The couple of inequalities above, together with the local Lebesgue integrability of ${(\log\left|\cdot\right|)^2}$ on ${\mathbb{C}}$, imply, by using Jensen and Fubini-Tonelli theorems,

$$\sup_n\int_K\!\varphi(|U_n(z)|)\,dxdy \leq \sup_n\iint\!\mathbf{1}_K(z)\varphi(|\log|z-w||)\,d\mu_n(w)\,dxdy<\infty,$$

where ${z=x+iy}$ as usual. Since the de la Vallée Poussin criterion is necessary and sufficient for UI, this means that the sequence ${{(U_{\mu_n})}_{n\geq1}}$ is locally Lebesgue UI. Consequently, from (i) it follows that ${U}$ is locally Lebesgue integrable and that ${U_{\mu_n}\rightarrow U}$ in ${\mathcal{D}'(\mathbb{C})}$. Since the differential operator ${\Delta}$ is continuous in ${\mathcal{D}'(\mathbb{C})}$, we find that ${\Delta U_{\mu_n}\rightarrow\Delta U}$ in ${\mathcal{D}'(\mathbb{C})}$. Since ${\Delta U\leq0}$, it follows that ${\mu:=-\frac{1}{2\pi}\Delta U}$ is a measure (see e.g.

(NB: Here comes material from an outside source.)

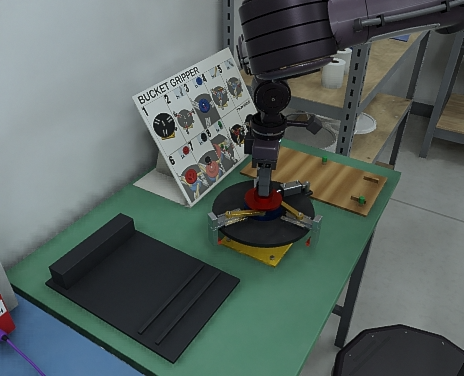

Hormander). Since for a sequence of measures, convergence in ${\mathcal{D}'(\mathbb{C})}$ implies narrow convergence, we get ${\mu_n=-\frac{1}{2\pi}\Delta U_{\mu_n}\rightarrow\mu=-\frac{1}{2\pi}\Delta U}$ narrowly, which is (jj) and (jjj). Moreover, by assumptions (ii) we get additionally that ${\mu\in\mathcal{P}(\mathbb{C})}$. It remains to show that ${U_\mu=U}$ almost everywhere Indeed, for any smooth and compactly supported ${\varphi:\mathbb{C}\rightarrow\mathbb{R}}$, since the function ${\log\left|\cdot\right|}$ is locally Lebesgue integrable, the Fubini-Tonelli theorem gives

$$\int\!\varphi(z)U_{\mu_n}(z)\,dz% =-\int\!\left(\int\!\varphi(z)\log|z-w|\,dz\right)\,d\mu_n(w).$$

Now ${\varphi*\log\left|\cdot\right|:w\in\mathbb{C}\mapsto\int\!\varphi(z)\log|z-w|\,dz}$ is continuous and is ${\mathcal{O}(\log|1+\cdot|)}$. Therefore, by (i-ii), ${U_{\mu_n}\rightarrow U_\mu}$ in ${\mathcal{D}'(\mathbb{C})}$, thus ${U_\mu=U}$ in ${\mathcal{D}'(\mathbb{C})}$ and then almost everywhere, giving (j).